Капиевский брёл к нам через двор, еле передвигая ноги и то и дело озираясь. На надетом поверх мятой рубашки жилете были пятна от чая и свечного сала; на шее висела связка чеснока. Тем не менее доктор даже схватил в доме какое-то оружие; при ближайшем рассмотрении это оказалось незнакомого вида сабля – длинная, незначительно изогнутая, без гарды, зато с нитяной кисточкой на резной рукояти. Я почти не сомневался, что это казацкая шашка, страшнейший, по описаниям этнографов, рубящий клинок.

Я представил доктора и avvisatori друг другу, а дальше повисла неловкая пауза, в которой никто не знал, что делать и говорить. Вудфолл озадаченно смотрел на меня, Капиевский – тоже. Но вопрос доктора, последовавший за зычным кашлем и гулким шмыганьем носа, прозвучал как нечто само собой разумеющееся:

– Герр ван Свитен… что же вы напишете её величеству в письме?

Вудфолл усмехнулся не без злорадства и поддержал:

– Кстати, да, мне тоже интересно. Сделаете своей прекрасной даме сюрприз?

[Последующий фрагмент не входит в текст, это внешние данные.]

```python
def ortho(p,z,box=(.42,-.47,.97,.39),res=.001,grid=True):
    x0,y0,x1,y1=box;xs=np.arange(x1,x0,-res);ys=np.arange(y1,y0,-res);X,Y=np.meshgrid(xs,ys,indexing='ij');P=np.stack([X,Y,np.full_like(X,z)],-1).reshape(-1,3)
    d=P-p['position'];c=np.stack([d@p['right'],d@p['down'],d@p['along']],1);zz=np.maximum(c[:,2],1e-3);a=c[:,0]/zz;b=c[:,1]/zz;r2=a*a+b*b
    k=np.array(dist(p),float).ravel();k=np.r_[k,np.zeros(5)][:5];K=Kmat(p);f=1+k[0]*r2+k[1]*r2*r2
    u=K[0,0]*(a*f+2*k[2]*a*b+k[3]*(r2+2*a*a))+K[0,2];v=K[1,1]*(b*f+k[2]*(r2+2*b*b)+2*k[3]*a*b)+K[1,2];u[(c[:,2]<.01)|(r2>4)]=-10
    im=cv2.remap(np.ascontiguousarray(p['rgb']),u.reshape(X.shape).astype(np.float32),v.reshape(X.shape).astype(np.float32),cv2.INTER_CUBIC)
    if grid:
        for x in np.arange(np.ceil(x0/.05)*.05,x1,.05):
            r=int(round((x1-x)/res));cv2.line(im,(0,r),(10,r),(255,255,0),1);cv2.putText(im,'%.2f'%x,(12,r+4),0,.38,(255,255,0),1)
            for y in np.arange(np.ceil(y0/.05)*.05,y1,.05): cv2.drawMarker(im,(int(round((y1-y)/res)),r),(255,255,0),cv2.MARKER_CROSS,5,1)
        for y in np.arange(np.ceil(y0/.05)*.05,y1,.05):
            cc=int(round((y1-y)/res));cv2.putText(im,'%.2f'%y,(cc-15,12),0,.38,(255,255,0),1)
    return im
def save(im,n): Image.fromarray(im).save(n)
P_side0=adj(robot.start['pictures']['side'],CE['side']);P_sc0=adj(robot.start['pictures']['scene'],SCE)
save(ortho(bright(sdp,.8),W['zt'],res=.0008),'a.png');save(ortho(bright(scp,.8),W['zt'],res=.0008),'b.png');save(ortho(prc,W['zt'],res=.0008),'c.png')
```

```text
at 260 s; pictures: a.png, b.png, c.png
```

Возможно, он уже в красках воображал, как я буду раскаиваться в собственном скептицизме и просить совета, а возможно, просто мысленно набрасывал первые строки своего новостного материала. Может, рождалась у него даже не статейка, а пухленькая книжонка из тех, какие, вопреки всем запретам, тайно читают в тёмных комнатах со свечой, чтобы дрожать потом от каждого шороха. Так или иначе, я не обратил на зубоскальство этого бумагомарателя никакого внимания. Ответ у меня был, и его дала мне та же, кто наделила властью. И я запишу её приказ снова, а может, снова и снова, просто чтобы ныне убить собственное малодушие.

«– А если огонь невежества окажется огнём преисподней?

– Я не стану учить вас впустую, доктор. В таком случае поступите так, как велят вам совесть и долг».

Именно так я поступлю, как бы трудно ни было идти по дороге страхов и догадок вместо дороги доводов и опровержений. Выбора всё равно нет. Avvisatori я сказал:

– Ничего не сделано, ничего не понятно. Письма подождут.

Оба кивнули: Капиевский – растерянно, Вудфолл – с внезапным одобрением. Сейчас, заново переживая ту минуту, я окончательно понимаю, что она положила начало чему-то, что мне доселе неизвестно и перспектива чего, признаться, ужасает. Завещание уже не кажется глупостью; прощание с родными заставляет скорбеть о том, что я не нашёл для них больше нежных слов. Если бы только я представлял, на каком волоске вскоре повисну, отрезанный от них и… если бы только я мог закончить запись сейчас, хотя бы на этой печальной ноте. Но я набираюсь мужества и продолжаю.